Comp1 did not need any prior information and of course performed most poorly, whereas FateID and DPT has prior information of start and end cell population, which sounds to be quite like cheating. I liked that I can colour the cells with the cell info and see if the inferred trajectory really makes sense.


‘’’

library(tidyverse)

library(dynwrap)

library(dyno)

### be careful of matrix layout, row=cells, col=genes ###

counts_df<-t(as.matrix(fib@assays$RNA@counts[fib@assays$RNA@var.features, ]))

exp_df<-t(as.matrix(fib@assays$RNA@scale.data[fib@assays$RNA@var.features, ]))

dataset <- wrap_expression(id="fib",

counts = counts_df,

expression = exp_df

)

dataset<-add_grouping(dataset, data.frame(group_id=fib@meta.data$orig.ident, cell_id=rownames(fib@meta.data)))

dataset <- dataset %>% add_prior_information(groups_id= data.frame(group_id=fib@meta.data$orig.ident, cell_id=rownames(fib@meta.data)),

start_id = rownames(fib@meta.data)[fib@meta.data$orig.ident==c("MEF")],

end_id = rownames(fib@meta.data)[fib@meta.data$orig.ident%in%c("Neuron", "Myocyte")])

### model that did not require piror ###

model <- infer_trajectory(dataset, ti_comp1())

plot_dimred(model, color_cells = c("grouping"), grouping=grouping_id)+labs(title="Comp1")

grouping_id<-data.frame(group_id=fib@meta.data$orig.ident, cell_id=rownames(fib@meta.data))

fateID<-infer_trajectory(dataset, ti_fateid())

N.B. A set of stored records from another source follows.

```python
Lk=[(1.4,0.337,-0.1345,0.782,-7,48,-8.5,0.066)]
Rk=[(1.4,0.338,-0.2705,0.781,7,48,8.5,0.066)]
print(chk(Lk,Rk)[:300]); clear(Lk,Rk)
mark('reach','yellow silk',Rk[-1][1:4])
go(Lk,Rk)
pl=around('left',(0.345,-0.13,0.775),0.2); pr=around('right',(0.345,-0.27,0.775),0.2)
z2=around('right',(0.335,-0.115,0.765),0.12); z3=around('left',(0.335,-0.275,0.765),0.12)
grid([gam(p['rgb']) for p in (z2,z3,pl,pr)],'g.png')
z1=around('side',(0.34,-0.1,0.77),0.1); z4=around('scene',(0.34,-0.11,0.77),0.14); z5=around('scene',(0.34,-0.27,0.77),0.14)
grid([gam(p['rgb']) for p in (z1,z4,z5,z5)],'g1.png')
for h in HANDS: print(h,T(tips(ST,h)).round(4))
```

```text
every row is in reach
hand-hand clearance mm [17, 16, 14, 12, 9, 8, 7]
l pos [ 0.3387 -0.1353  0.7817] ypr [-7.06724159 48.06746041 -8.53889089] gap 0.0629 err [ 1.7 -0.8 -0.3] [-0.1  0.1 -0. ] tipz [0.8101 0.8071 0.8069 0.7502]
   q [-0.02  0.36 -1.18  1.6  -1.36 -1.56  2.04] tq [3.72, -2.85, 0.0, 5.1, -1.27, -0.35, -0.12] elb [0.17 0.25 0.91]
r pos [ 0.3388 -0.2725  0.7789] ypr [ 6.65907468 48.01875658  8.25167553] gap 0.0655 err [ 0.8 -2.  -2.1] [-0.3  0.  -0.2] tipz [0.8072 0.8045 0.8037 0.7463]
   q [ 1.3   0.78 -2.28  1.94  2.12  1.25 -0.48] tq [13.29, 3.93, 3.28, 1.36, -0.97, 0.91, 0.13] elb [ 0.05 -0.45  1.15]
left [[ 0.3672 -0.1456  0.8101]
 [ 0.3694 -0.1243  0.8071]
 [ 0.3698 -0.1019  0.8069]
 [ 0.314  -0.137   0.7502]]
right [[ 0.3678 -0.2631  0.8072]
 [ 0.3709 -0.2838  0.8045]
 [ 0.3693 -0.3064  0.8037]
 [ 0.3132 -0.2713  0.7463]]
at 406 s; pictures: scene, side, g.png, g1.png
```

plot_dimred(fateID, color_cells = c("grouping"), grouping=grouping_id)+labs(title="FateID")

##Trying to compute distinct() for variables not found in the data:

## - `divergence_id`, `milestone_id`

paga<-infer_trajectory(dataset, ti_paga())

###PAGA did not compute any trajectory ###

dpt<-infer_trajectory(dataset, ti_dpt())

plot_dimred(dpt, color_cells = c("grouping"), grouping=grouping_id)+labs(title="DPT")

plot_heatmap(dpt, expression_source=exp_df)

‘’’



We can clearly see that the local grouping is more compact with the filtered data, but the overall trajectories are similar. Dyno has a set of function to identify important genes at a branch, a differentiation milestone, and for the overall structure.


‘’’

overall_feature_importances <- dynfeature::calculate_overall_feature_importance(dpt, expression_source=exp_df)

features <- overall_feature_importances %>%

top_n(40, importance) %>%

pull(feature_id)

‘’’


Although the top features did not cover all the milestone genes in the original paper Treutlein B. paper. We found nonetheless a few of them including Hmga2 and Ascl1. I have a feeling that if I could have get the normalised expression dataset from f-scLVM, maybe I can derive a more sensible list of significant genes.


Anyhow, I have to say that the dyno package is just really really awesome and I look forward to see the platform grow and expand. It would be cool that it will finally allow users to input their own parameters to make the package even more flexible.